Nick Henscheid

The primary goal of a medical imaging system, whether it be an X-Ray CT, a molecular imaging system like SPECT, or an MRI, is to aid doctors in making a useful diagnosis of a patient's condition without damaging the patient in the process. This tradeoff between diagnostic effectiveness and patient safety is very tricky, but it can be understood and tackled using physics, mathematics, statistics and computational simulation. My general philosophy is the following:

• - Let the physics select the relevant mathematical model. The resulting mathematics will always be interesting.
• - Strive to maintain a high level of mathematical rigor, even in the face of complicated models.
• - Use simulation to understand your models, not to avoid understanding them.
• - Evaluate all new fancy models and algorithms using diagnostically relevant figures of merit. Medical imaging systems have an actual purpose, which is to make patients' lives better. The mathematics should reflect this.

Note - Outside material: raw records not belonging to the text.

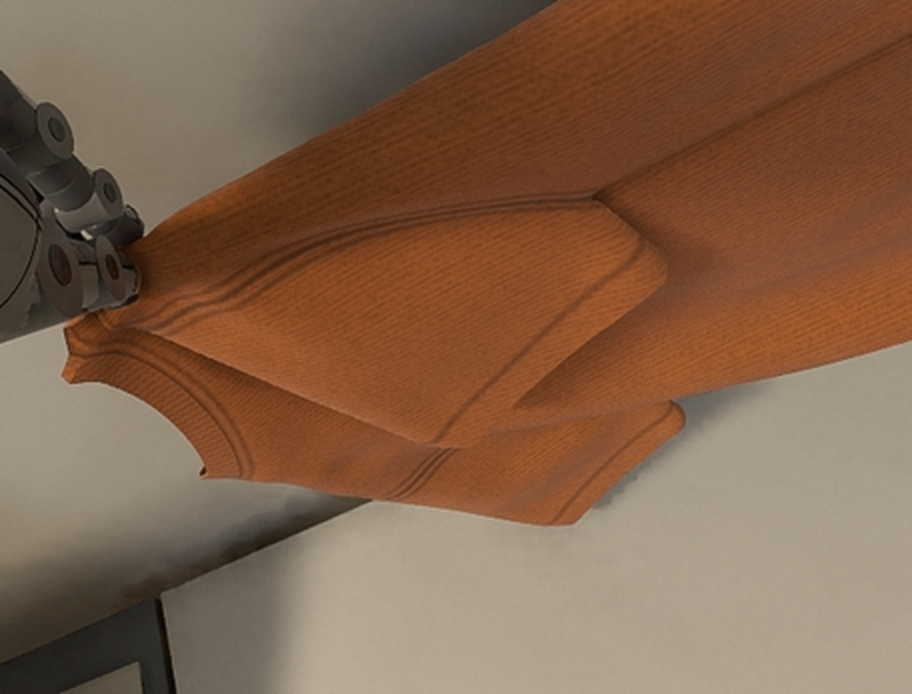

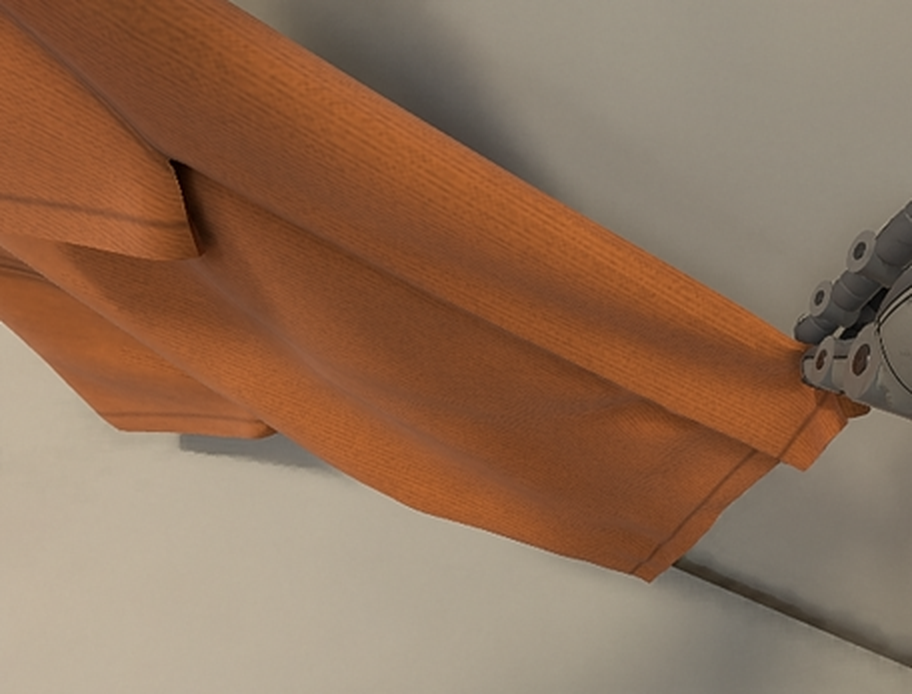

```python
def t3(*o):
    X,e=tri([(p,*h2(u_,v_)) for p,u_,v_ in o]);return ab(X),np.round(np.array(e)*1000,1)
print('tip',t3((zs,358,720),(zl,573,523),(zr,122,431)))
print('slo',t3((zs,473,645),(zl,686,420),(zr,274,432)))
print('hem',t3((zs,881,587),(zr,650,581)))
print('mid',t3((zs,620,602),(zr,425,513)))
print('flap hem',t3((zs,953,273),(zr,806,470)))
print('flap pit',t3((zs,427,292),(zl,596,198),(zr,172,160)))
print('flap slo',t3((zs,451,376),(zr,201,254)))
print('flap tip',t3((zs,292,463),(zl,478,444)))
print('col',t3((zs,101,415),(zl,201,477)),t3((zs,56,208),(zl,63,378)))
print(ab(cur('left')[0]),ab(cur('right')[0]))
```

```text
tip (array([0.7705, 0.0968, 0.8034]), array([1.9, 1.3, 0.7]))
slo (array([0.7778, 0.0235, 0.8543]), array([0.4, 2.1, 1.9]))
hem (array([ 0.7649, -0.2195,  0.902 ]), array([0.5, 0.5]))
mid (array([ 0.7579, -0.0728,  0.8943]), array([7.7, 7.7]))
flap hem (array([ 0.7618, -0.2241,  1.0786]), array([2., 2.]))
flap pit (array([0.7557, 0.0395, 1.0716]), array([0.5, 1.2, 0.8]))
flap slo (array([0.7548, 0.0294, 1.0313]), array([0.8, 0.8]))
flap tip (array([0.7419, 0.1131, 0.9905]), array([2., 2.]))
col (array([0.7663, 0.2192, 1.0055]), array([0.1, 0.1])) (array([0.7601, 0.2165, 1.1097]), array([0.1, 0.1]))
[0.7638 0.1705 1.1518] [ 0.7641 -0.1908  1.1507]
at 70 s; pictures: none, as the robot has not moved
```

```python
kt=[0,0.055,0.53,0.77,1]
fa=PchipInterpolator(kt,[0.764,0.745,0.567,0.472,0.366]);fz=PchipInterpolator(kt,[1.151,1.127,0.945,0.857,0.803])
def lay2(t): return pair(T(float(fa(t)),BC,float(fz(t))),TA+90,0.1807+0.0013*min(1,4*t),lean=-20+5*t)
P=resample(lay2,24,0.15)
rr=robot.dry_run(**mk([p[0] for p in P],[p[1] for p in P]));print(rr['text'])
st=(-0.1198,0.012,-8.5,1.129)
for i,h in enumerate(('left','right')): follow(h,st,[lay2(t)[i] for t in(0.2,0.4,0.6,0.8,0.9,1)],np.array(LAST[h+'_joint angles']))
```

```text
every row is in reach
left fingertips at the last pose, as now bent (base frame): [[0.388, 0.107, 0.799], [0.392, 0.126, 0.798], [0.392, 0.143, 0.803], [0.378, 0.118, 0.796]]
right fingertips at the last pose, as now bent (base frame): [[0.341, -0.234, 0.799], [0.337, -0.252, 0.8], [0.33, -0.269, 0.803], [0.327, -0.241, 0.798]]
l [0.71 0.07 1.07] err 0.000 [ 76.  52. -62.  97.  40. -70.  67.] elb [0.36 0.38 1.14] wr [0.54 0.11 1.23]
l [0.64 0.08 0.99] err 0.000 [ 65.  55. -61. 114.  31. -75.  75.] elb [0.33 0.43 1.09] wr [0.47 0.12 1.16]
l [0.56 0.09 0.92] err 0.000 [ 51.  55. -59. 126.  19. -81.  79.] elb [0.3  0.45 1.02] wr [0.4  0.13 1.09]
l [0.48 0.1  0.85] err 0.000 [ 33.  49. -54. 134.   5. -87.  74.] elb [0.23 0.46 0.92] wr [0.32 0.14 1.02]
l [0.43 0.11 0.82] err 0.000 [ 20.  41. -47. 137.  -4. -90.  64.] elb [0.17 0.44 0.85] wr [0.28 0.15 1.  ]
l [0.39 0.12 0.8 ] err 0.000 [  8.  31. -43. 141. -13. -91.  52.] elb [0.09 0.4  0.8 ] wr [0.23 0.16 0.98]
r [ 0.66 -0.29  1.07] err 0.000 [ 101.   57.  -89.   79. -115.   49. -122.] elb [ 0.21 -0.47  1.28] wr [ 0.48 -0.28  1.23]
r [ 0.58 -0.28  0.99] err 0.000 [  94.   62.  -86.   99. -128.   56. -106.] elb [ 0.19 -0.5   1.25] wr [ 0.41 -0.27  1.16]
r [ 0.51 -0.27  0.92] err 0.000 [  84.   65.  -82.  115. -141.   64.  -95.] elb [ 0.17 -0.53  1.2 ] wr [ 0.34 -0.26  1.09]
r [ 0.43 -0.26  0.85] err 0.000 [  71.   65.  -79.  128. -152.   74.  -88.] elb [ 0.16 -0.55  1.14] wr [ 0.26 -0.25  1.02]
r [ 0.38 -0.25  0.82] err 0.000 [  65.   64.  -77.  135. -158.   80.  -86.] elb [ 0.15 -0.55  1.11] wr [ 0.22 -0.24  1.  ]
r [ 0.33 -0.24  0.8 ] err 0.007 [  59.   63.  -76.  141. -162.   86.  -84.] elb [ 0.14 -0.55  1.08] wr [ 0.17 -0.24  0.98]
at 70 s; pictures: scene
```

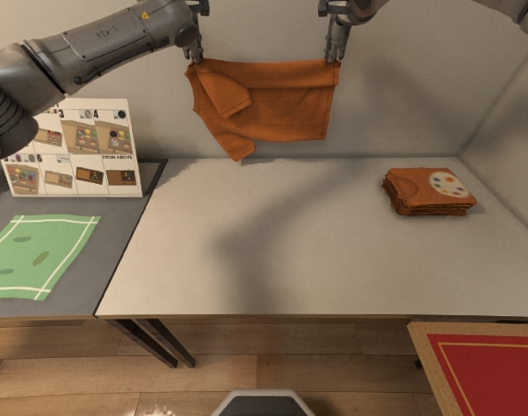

One of the fundamental mathematical concepts used in medical imaging is the idea of an inverse problem. Broadly speaking, a lot of classical mathematical physics (mechanics, heat, fluids, gravitation, quantum mechanics) is playing a "predction" game: given a known set of initial conditions, system parameters and system constraints, these theories predict the state of the system at a later time. An inverse problem, again broadly speaking, tries to reverse that process by taking the known or measured states of a system and trying to determine the inital conditions, system parameters or system constraints. This is exactly the situation we face in medical imaging, since we know how different kinds of energy (like electromagnetic waves) propagate through the body, but we don't know what the exact parameters (like density) are inside a given person's body. These parameters are diagnostically relevant, so the whole name of the game in imaging is using indirect system state measurements to make inferences about such parameters.

A fundamental fact of life is that physical systems are random and our measurements of them are noisy and imprecise. This dictates that any rigorous theory of imaging must include a rigorous theory of randomness, which is where stochastic modeling comes in. A stochastic process is simply a mathematical way of making precise the notion of a "random function". In imaging, stochastic processes are used to model patients' anatomical parameters, the imaging process, and the data collected. An exciting new direction in stochastic process theory, due to Michael Unser and his group, is the sparse stochastic modeling framework. This is a way of incorporating random process theory into the very vibrant field of sparse signal processing and compressed sensing.